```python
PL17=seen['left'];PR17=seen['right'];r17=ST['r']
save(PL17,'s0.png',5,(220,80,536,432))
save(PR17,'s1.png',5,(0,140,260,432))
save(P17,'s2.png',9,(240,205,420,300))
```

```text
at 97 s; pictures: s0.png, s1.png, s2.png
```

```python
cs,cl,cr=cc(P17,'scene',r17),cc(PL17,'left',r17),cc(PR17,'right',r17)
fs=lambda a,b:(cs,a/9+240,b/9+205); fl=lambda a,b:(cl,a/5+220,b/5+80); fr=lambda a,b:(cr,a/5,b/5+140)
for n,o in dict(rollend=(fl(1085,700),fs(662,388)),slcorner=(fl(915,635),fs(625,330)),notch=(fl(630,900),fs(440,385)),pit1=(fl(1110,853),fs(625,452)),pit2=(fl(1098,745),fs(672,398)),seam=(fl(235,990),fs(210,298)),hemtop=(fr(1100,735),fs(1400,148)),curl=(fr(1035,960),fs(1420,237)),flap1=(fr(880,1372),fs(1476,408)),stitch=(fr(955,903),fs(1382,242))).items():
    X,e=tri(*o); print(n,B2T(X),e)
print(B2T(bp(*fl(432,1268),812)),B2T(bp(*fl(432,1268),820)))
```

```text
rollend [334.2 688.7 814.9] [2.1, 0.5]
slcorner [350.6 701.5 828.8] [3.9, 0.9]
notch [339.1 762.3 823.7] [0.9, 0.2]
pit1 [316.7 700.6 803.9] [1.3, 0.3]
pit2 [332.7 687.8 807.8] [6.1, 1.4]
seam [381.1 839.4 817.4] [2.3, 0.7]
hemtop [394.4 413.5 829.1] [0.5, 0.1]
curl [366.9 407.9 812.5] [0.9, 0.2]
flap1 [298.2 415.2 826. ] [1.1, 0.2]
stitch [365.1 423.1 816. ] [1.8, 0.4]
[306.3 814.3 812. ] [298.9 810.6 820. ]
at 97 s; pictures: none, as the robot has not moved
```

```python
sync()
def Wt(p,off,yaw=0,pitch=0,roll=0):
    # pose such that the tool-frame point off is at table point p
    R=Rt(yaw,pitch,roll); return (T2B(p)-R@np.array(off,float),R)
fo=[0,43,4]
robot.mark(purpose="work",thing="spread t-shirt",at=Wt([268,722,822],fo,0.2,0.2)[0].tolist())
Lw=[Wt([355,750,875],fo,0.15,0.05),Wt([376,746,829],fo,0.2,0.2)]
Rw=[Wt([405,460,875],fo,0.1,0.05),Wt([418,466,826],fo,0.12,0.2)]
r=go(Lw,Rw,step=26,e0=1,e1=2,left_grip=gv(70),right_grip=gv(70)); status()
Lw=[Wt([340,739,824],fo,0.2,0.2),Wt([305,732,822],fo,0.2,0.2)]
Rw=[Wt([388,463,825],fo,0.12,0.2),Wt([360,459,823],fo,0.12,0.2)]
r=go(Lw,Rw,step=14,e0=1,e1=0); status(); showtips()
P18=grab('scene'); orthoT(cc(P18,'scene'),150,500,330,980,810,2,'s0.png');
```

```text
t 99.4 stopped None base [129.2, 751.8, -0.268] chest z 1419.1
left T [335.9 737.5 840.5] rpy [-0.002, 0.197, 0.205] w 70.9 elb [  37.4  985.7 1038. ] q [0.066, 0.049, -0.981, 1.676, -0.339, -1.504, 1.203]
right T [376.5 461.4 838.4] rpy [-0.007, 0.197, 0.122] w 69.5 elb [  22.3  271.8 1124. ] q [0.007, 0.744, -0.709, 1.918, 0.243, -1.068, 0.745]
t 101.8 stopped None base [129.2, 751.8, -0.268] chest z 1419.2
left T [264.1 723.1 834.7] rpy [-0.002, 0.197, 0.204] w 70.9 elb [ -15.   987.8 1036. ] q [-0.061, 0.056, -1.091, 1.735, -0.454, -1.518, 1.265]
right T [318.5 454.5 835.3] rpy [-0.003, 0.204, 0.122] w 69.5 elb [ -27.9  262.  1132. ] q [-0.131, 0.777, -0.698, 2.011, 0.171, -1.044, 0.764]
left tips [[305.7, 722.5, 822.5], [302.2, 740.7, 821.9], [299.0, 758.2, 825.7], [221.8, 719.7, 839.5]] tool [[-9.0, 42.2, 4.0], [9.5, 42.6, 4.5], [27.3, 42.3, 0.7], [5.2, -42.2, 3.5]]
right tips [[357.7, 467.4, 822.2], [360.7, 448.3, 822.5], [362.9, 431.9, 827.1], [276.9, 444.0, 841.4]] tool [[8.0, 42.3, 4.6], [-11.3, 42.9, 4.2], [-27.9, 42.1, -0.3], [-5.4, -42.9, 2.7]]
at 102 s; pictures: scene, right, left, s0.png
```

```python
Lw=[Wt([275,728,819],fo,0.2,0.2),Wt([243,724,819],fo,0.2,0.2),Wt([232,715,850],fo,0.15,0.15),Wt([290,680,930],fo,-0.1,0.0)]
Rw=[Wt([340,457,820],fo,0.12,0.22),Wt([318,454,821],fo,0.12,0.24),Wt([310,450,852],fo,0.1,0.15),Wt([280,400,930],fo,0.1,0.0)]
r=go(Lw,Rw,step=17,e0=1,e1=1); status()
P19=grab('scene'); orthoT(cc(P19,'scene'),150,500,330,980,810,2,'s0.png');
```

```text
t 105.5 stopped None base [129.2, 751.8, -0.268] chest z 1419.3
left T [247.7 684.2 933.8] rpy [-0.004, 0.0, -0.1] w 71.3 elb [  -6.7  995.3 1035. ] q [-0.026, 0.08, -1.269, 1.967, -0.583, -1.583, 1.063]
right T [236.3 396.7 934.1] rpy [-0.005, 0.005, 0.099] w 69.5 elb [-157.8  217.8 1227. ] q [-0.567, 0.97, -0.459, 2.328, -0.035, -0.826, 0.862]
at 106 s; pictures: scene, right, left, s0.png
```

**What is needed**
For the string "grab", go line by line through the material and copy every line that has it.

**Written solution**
P18=grab('scene'); orthoT(cc(P18,'scene'),150,500,330,980,810,2,'s0.png');
P19=grab('scene'); orthoT(cc(P19,'scene'),150,500,330,980,810,2,'s0.png');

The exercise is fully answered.